Людмила

Серафима Лежнева Голицына
   В квартире моего детства в одной комнате жила наша семья, в другой жила семья моей тёти, в третьей - соседка, которую все называли Людмилой.
  Людмила была врагом нашей семьи. Как только она появлялась в кухне, начинались баталии.
   Предметом споров соседей было всегда одно и то же. В квартире не было настоящей кухни.

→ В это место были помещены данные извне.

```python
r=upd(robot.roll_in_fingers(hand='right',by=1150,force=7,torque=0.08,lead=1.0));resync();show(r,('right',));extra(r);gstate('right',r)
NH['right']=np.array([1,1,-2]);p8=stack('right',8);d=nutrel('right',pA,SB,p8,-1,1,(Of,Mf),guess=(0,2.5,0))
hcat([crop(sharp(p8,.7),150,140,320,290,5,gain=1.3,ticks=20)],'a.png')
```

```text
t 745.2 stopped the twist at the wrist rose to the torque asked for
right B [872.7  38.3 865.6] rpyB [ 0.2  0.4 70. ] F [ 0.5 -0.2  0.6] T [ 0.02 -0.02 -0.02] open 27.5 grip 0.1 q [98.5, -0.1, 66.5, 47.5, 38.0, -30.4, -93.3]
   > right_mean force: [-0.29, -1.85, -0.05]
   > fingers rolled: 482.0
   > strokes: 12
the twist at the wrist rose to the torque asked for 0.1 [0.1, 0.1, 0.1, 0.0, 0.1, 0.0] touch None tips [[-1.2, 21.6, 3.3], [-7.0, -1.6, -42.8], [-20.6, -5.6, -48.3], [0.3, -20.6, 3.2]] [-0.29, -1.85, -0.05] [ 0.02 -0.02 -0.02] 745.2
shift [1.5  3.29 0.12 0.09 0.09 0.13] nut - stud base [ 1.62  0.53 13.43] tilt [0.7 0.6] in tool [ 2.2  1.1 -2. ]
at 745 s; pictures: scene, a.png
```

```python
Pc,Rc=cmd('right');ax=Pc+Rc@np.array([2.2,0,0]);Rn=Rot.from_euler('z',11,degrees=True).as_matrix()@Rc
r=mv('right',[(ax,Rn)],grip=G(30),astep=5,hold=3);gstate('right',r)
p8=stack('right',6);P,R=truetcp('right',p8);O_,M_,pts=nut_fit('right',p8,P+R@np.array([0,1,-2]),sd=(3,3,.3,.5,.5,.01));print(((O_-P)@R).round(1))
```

   Когда-то квартира была больше, потом её поделили на две части, и кухня отошла к другой половине квартиры. В нашей половине газовая плита и три небольших кухонных стола едва помещались в узком перпендикулярном отрезке коридора, где в простенке между дверями располагалась раковина с краном холодной воды. Импровизированная "кухня" не имела ни окна, ни вентиляционного отверстия, поэтому, когда три хозяйки начинали готовить на плите, небольшое помещение "кухни" наполнялось запахами газа и духотой от варившейся и жарившейся на плите еды.
   Помещение для приготовления пищи располагалось у двери в нашу комнату. Поэтому мама беспокоилась о том, что пары газа проникают в комнату, где живут двое маленьких детей. Как только в "кухне" начиналась готовка, мама открывала дверь в широкий и длинный коридор, ведущий в просторную переднюю. В передней мама приоткрывала дверь на лестницу, зафиксировав её надёжной дверной цепочкой. Так запахи кухни и газовые пары могли выветриваться на лестницу, а с неё - на улицу.
   Но в передней была дверь в комнату Людмилы. А у Людмилы жили не менее любимые и оберегаемые, чем дети, существа - коты. И Людмила беспокоилась о том, что запах газа дойдёт по коридору до её комнаты, и это сможет повредить здоровью её любимцев.
   Так и жили в коммунальной квартире старинного дома: как только хозяйки собирались в "кухне" для приготовления обедов, моя мама открывала путь запаху газа в коридор и переднюю, Людмила сразу же закрывала дверь в "кухню", чтобы газ шёл под дверь нашей комнаты. Мама снова открывала дверь из "кухни" в коридор, Людмила сразу закрывала эту дверь, и так могло происходить бесчисленное количество раз: каждая из женщин старалась оберегать тех, кто ей дорог.
   Соседка и мама никогда не ругались между собой, все действия происходили в полном молчании. Отчуждение, или вражда соседей происходили из тех времён, которые я помнила довольно смутно из-за своего малолетства. Слышала, что тогда произошла драка, и Людмила за хулиганство получила 15 суток. С тех пор соседи перестали общаться между собой, та и другая стороны имела основания считать себя обиженными.
  Волосы она стригла "под мальчишку" и красила в радикально чёрный цвет, дома ходила в брюках и неизменном свитере толстой домашней вязки. На рубеже 60-х годов прошлого века и мужская стрижка у женщины, и ношение брюк ею, выглядели более, чем необычны.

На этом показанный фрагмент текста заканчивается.